The failure to use logic can be gender reversed and it looks just as stupid.
Brilliant points:
I mean, do I want to say this on the record? Did you see Die Hard? Anyway, whatever.
"a medium that really is built for the male gaze and for a male sensibility."
It is a medium that has been dominated by the male gaze and male sensibility, which may be why he finds himself unable to appreciate art that wasn't created specifically for him. Meanwhile, every American woman ever has sucked it up and learned how to appreciate movies made by and for men, because if we want smart movies that is all we can get. Or we can watch the trite pieces of shit that are made as "women's movies" that give us no credit for having a modicum of intelligence, just the desire to trap a man and have him pay for lots and lots of clothes.
Or you can be like me and quit going to the movies because you get so fucking annoyed at how one-dimensional or pathetic virtually every female character is. It's funny how quickly one gets tired of having their humanity denied or degraded when just trying to watch a damn movie.
"Regardless of the business aspect of things, is there a reason that there isn't a female Hitchcock or a female Scorsese or a female Spielberg?"
Well, I'd say it's got quite a lot to do with that thing you choose to disregard: the business aspect of things.
Oh, our strange lady-parts:
Thank you, Mr Ellis, for that neat piece of "the exception proves the rule" nonsense. Seeing as there are SO FEW commercial female film directors, naming 3 that you like is actually a pretty high percentage of excellence, even if, apparently, they don't direct films WITH THEIR EYES, but rather, with some unknown, invisible woman-appendage that we use to see with in place of eyes.
To the point:
"Is there a reason that there isn't a female Hitchcock or a female Scorsese or a female Spielberg?"
Yeah: they're men. Having a case-by-case "female-equivalent" to every successful man is so beyond the point it's basically going to curve spacetime and hit the point in the back of the head.

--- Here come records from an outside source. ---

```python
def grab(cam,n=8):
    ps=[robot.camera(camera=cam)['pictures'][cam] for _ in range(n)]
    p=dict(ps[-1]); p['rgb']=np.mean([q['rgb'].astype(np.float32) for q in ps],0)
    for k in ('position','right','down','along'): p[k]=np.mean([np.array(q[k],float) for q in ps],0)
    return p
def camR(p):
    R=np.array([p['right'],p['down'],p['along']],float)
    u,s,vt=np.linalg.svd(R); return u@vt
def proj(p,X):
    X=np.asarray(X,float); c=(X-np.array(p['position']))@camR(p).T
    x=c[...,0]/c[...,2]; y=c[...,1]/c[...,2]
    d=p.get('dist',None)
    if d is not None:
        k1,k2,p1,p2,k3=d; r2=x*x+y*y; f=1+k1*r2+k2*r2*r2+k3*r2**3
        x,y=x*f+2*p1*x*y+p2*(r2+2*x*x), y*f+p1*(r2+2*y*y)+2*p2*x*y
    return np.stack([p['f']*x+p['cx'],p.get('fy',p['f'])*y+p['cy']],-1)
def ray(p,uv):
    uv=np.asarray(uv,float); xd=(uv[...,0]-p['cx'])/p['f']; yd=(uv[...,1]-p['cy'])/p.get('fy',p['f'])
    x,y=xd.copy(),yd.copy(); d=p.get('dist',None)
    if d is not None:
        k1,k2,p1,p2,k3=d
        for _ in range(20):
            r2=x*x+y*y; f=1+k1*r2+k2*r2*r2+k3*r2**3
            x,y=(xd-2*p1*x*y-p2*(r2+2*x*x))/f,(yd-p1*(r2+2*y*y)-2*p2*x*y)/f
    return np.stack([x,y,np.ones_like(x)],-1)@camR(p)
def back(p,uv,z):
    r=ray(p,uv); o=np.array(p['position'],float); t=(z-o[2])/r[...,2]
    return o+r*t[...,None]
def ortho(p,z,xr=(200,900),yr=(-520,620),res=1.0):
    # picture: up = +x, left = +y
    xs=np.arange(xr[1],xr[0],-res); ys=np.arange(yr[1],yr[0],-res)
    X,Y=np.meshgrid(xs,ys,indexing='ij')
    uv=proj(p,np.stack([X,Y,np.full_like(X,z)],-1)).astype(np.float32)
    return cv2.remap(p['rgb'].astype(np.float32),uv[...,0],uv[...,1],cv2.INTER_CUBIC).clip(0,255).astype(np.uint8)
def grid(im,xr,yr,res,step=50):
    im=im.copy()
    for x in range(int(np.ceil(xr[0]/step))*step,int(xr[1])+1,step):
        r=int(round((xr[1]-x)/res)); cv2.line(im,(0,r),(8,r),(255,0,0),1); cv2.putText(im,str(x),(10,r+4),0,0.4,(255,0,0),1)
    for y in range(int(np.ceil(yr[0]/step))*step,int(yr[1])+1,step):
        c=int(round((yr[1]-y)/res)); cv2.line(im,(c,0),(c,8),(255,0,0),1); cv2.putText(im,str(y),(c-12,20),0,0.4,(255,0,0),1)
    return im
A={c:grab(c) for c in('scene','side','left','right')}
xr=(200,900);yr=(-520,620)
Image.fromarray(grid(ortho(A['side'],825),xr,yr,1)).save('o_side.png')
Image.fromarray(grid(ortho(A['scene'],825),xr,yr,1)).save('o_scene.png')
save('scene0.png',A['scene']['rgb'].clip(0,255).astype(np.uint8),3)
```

"I think it's a medium that really is built for the male gaze and for a male sensibility."
Welcome to the Patriarchy: restricting the full potential of women's lives since time immemorial.
Numbers:
It's a numbers game. Only about 10% of movies are directed by women.
Out of a 1000 movies, about 100 would be directed by women.
It's more likely to find more good movies out of a group of 900 than out of a group of 100.
And more logic:
Circular logic. Movies traditionally feature the male gaze, therefore that is an intrinsic part of movie making. Women don't respond to visuals designed for men in the same way men do (we assume, without asking any women), therefore women are not responsive to visual stimuli, which is why they can't direct.
Basically, if women don't make movies which are all about framing women as desirable objects, they suck as directors. This message brought to you by Bret Easton Ellis's penis.
So, the simple moral of today's post?
Ladies and gentlemen, you needn’t open your wallet (or anything else) to someone who sees women as walking vaginas without brains.